En ese momento, Azariah seguía recuperando lentamente su sentido espiritual bajo un árbol de la Montaña Demoníaca. Jasón se estaba aburriendo, jugueteando con un cuchillo dorado en la mano.

En ese momento, dos líderes de subdivisión regresaron, pero no llevaron a nadie más de la Alianza del Sello Demoníaco.

Azariah frunció el ceño.

—¿Qué les pasa a los dos? ¿No tienen subordinados?

—Señor Cabezuela, recibimos un mensaje del Señor Lefterov. Eche un vistazo. —Uno de los maestros de subdivisión entregó un dispositivo de comunicación a Azariah.

Azariah lo aceptó. Lo leyó con su sentido espiritual y frunció el ceño.

—¿Qué dijo mi padre, señor Cabezuela? —preguntó Jasón.

—Parece que no se nos permite tratar con Jaime en la Montaña Demoníaca. Ahora mismo, todo el mundo en esa región tiene prohibido atacar a alguien. Las principales facciones demoníacas de la Montaña Demoníaca han llegado a un acuerdo con las sectas cercanas para hacer cumplir esa norma. Y pensar que toda esa gente quiere tanto un trozo del pastel que espera en el Campo de Batalla Celestial que están dispuestos a cooperar con los Cultivadores Demoníacos. ¡Qué desvergüenza! —espetó Azariah con desdén.

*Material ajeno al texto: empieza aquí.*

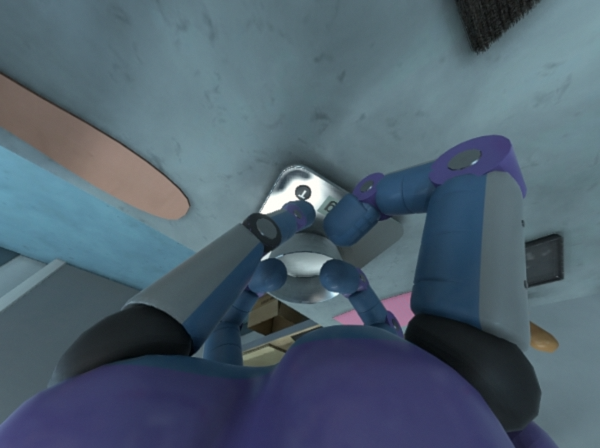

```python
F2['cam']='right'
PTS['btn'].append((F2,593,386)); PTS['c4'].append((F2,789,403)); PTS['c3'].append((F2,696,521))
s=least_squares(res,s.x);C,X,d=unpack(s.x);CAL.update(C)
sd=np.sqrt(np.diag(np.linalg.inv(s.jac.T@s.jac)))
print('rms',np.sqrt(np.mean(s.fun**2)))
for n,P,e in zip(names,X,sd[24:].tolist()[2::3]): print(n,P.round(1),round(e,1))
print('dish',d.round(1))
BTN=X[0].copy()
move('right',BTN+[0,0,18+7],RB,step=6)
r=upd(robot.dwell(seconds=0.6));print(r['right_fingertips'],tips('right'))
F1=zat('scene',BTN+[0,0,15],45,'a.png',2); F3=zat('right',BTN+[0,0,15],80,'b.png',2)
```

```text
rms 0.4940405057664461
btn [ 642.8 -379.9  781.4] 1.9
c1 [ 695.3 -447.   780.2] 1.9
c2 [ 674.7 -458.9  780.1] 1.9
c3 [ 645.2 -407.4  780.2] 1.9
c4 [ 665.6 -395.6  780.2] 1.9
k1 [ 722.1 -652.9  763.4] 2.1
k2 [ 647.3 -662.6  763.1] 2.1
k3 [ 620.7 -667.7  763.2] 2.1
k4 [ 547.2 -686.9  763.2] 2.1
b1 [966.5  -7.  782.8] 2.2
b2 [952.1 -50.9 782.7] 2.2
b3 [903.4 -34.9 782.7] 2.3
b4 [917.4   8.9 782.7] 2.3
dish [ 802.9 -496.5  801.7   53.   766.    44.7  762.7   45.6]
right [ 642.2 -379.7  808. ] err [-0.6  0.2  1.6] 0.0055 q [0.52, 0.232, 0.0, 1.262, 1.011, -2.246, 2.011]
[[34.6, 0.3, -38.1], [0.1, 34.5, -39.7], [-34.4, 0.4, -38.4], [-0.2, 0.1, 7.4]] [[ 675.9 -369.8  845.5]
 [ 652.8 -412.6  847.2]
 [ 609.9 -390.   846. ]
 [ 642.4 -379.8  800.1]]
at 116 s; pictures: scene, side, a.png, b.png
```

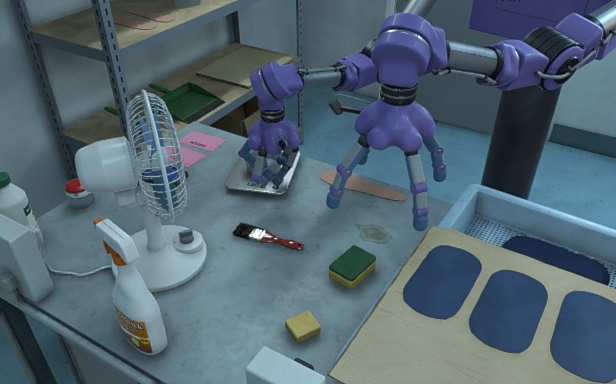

Al terminar su frase, se sintió avergonzado al instante. Después de todo, la Alianza del Sello Demoníaco también estaba trabajando con los Cultivadores Demoníacos entre bastidores.

La única diferencia era que los de la Montaña Demoníaca lo hacían abiertamente.

En respuesta, Jasón persuadió:

—En ese caso, podemos visitar también el Campo de Batalla Celestial, Señor Cabezuela. No necesita preocuparse por mi seguridad allí.

—Señor Jasón, sólo mencionaron que a nadie se le permite luchar en la Montaña Demoníaca. Una vez dentro del Campo de Batalla Celestial, nadie puede controlar a nadie. Definitivamente, la gente luchará entre sí por los diversos objetos mágicos que hay allí. Aunque puedo llevarlo allí para que eche un vistazo, no se lepermite entrar en el Campo de Batalla Celestial. Si le ocurre algo, no podré dar explicaciones a su padre —dijo Azariah. «Aunque esas personas pueden evitar que estallen conflictos en la Montaña Demoníaca, a nadie le importarán una mi*rda las reglas una vez que estén dentro del Campo de Batalla Celestial».

—¡Vámonos, entonces! Ya que no podemos hacer nada en la Montaña Demoníaca, esperaremos a que Jaime abandone el lugar y nos ocuparemos de él entonces —dijo Jasón con impaciencia.